In this study, the score of negative subscale of the PANSS was reduced in 33%, which is considered a significant response, and this result was sustained within the next month. In one of these studies, researchers compared 3- and 20-Hz stimulation with sham stimulation and stimulation provided at the patient’s individual alpha frequency. Alpha-frequency stimulation was calculated as the patient’s peak alpha frequency from five frontal EEG leads. Stimulation of alpha frequency resulted in a significantly greater reduction in negative symptoms than the other conditions. This finding could suggest that negative symptoms may specifically relate to alpha EEG oscillations, which is interesting and requires further exploration and confirmation.

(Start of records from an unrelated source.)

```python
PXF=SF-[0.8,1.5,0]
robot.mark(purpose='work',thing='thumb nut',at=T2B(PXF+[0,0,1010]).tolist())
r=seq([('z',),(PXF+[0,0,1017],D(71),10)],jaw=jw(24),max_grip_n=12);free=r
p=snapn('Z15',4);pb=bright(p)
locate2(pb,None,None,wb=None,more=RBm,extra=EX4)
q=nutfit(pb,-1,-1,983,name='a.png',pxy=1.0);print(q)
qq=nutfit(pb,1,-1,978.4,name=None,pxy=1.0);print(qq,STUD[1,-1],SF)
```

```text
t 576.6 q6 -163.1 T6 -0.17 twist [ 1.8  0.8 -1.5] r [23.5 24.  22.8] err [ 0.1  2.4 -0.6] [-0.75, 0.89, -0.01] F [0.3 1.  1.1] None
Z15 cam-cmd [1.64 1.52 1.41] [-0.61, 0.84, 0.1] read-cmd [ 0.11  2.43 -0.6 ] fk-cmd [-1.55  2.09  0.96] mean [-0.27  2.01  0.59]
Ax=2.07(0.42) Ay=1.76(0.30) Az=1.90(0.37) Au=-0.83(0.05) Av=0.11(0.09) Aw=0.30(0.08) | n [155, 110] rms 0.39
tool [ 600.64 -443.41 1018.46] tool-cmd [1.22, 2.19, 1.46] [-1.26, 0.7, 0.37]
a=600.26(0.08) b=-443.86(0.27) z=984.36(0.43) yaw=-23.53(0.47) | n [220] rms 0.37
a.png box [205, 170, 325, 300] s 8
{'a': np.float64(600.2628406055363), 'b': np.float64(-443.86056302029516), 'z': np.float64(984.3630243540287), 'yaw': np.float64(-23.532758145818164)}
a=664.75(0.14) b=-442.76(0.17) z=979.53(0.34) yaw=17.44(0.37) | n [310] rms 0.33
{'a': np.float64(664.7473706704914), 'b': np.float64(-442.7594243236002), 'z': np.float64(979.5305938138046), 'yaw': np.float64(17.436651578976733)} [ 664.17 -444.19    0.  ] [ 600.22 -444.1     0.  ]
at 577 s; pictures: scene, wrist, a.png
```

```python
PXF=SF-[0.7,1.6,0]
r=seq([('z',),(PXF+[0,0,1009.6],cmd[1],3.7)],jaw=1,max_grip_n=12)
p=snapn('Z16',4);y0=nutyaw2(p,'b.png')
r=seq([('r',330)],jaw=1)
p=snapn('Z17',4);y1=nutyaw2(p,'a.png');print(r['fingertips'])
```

Another two studies were conducted in 2007; in the first one, no improvement in negative, positive of affective symptoms was found. The second one, which was a double-blinded clinical trial, found a significant reduction in the intensity of negative, positive, and general symptoms with the active TMS.
We should remark that TMS produces changes in the cortical activity in ventral and dorsoestratial regions, but other cerebral regions could be stimulated too, since some activation abnormalities in the left globus palidus, bilateral caudate nucleus, prefrontal, and temporal right cortex have been found and are associated with the etiology of the negative syndrome. In addition, it will be interesting to see whether changes in subcortical dopamine release, which were shown with rTMS in normal volunteers, can be demonstrated in clinical populations, such as patients with schizophrenia, and how this may relate to response to treatment. There is still a need for a larger number of controlled studies, with larger samples, longer periods of evaluation, and constant stimulation parameters, so they can be compared between them and the exact efficacy of TMS as a treatment for negative symptoms can be established.